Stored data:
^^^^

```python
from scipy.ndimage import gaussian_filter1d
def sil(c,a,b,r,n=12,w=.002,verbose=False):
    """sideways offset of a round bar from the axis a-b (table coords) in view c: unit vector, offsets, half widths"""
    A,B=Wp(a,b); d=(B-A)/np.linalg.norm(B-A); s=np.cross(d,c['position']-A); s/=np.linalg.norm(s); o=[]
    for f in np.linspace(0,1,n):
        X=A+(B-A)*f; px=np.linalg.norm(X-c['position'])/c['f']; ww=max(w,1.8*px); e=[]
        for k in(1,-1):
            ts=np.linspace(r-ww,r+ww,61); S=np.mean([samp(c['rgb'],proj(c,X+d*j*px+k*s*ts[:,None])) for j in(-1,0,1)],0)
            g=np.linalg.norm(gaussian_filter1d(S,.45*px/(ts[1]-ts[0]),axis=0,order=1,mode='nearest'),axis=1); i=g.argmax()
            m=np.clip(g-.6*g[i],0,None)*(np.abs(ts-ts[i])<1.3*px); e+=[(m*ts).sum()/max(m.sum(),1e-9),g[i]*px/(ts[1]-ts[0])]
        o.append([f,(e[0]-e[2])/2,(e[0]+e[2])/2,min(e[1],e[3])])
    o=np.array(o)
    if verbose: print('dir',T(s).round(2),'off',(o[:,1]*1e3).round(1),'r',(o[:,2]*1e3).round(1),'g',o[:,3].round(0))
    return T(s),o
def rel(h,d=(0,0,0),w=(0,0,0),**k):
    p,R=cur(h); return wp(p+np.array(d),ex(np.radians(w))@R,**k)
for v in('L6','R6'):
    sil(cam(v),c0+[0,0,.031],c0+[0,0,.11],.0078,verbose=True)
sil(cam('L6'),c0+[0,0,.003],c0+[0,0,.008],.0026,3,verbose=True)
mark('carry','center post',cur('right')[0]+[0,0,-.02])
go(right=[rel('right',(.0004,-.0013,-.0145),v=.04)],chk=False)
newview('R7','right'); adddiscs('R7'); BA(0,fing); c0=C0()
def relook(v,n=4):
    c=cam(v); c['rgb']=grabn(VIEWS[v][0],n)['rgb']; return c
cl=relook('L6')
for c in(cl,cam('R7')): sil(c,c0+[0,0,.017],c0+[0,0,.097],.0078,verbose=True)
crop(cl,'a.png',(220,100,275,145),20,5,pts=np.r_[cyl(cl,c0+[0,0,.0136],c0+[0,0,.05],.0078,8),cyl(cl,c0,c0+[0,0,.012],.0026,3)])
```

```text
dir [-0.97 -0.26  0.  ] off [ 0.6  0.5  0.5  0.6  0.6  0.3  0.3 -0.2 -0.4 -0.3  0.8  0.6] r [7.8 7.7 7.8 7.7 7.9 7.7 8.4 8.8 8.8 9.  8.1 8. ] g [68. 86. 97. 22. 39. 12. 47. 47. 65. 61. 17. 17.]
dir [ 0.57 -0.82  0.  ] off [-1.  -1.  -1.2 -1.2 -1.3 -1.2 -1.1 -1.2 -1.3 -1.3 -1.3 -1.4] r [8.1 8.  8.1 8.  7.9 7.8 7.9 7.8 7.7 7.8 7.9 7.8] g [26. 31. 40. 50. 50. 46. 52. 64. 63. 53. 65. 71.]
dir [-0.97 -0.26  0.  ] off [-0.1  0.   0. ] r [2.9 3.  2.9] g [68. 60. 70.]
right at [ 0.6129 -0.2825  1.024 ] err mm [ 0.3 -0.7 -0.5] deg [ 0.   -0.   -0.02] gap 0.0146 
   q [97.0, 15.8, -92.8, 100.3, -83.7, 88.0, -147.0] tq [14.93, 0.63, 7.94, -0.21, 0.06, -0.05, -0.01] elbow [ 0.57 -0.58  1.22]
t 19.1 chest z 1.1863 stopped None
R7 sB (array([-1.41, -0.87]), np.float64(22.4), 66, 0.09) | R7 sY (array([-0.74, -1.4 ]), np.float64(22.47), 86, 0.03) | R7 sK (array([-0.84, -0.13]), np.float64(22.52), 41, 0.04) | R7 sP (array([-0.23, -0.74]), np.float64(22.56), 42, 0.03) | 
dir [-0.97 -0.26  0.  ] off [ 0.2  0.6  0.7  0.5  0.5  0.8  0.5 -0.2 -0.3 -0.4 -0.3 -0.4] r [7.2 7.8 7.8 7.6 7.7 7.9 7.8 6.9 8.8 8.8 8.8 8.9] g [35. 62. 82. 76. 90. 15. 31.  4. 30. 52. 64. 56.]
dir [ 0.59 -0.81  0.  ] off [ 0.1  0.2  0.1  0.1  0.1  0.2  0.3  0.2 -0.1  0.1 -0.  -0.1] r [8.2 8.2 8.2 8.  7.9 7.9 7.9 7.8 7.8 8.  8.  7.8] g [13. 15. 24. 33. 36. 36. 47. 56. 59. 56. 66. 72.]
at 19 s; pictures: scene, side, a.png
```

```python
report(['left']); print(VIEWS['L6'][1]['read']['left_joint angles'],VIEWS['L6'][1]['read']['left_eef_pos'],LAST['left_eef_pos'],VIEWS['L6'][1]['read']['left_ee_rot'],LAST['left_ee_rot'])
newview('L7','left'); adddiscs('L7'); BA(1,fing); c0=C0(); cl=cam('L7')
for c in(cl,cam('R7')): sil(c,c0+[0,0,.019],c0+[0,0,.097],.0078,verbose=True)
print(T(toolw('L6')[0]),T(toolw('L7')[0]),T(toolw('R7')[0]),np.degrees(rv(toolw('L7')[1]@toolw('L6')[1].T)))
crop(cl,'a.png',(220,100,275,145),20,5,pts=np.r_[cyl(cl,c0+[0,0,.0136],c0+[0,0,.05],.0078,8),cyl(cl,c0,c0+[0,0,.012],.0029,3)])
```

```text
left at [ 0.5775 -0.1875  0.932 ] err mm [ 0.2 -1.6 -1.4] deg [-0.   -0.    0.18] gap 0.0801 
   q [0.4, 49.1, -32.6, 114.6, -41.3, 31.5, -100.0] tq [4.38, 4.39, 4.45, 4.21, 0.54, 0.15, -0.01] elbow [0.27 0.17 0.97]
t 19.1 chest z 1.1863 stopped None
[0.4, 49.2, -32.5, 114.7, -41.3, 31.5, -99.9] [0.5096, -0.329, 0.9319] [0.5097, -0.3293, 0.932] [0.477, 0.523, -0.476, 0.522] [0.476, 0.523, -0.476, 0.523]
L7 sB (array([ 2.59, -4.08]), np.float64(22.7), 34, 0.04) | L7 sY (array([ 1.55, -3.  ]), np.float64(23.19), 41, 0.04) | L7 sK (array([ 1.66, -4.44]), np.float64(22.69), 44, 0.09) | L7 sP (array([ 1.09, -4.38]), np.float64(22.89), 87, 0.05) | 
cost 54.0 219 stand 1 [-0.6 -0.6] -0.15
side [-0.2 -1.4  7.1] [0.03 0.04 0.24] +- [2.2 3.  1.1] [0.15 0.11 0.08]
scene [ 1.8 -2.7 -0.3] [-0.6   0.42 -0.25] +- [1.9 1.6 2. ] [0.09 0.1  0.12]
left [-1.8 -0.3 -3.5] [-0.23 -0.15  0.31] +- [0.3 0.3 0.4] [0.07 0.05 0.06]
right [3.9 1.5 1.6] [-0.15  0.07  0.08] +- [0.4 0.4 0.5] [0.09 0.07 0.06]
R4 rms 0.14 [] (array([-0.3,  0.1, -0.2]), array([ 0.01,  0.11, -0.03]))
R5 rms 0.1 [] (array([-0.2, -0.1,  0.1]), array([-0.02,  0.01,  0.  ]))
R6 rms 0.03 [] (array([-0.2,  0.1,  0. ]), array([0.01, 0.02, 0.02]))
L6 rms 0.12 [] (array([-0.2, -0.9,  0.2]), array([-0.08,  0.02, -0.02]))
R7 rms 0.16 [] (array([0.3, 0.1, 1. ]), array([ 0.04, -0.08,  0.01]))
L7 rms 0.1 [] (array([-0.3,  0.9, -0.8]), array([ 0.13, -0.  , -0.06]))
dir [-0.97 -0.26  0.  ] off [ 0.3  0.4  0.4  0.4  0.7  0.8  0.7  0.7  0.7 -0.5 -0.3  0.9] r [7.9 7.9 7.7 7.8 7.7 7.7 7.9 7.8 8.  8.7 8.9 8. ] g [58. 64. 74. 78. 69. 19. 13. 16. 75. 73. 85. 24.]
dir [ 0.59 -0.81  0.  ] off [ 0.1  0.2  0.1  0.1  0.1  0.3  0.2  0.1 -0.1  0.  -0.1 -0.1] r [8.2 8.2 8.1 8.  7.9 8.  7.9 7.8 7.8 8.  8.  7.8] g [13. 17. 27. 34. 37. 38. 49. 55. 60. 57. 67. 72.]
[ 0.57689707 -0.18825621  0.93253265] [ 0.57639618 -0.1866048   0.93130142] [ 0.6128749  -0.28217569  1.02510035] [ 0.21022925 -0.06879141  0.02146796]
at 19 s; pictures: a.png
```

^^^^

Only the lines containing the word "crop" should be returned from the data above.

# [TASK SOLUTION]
crop(cl,'a.png',(220,100,275,145),20,5,pts=np.r_[cyl(cl,c0+[0,0,.0136],c0+[0,0,.05],.0078,8),cyl(cl,c0,c0+[0,0,.012],.0026,3)])
crop(cl,'a.png',(220,100,275,145),20,5,pts=np.r_[cyl(cl,c0+[0,0,.0136],c0+[0,0,.05],.0078,8),cyl(cl,c0,c0+[0,0,.012],.0029,3)])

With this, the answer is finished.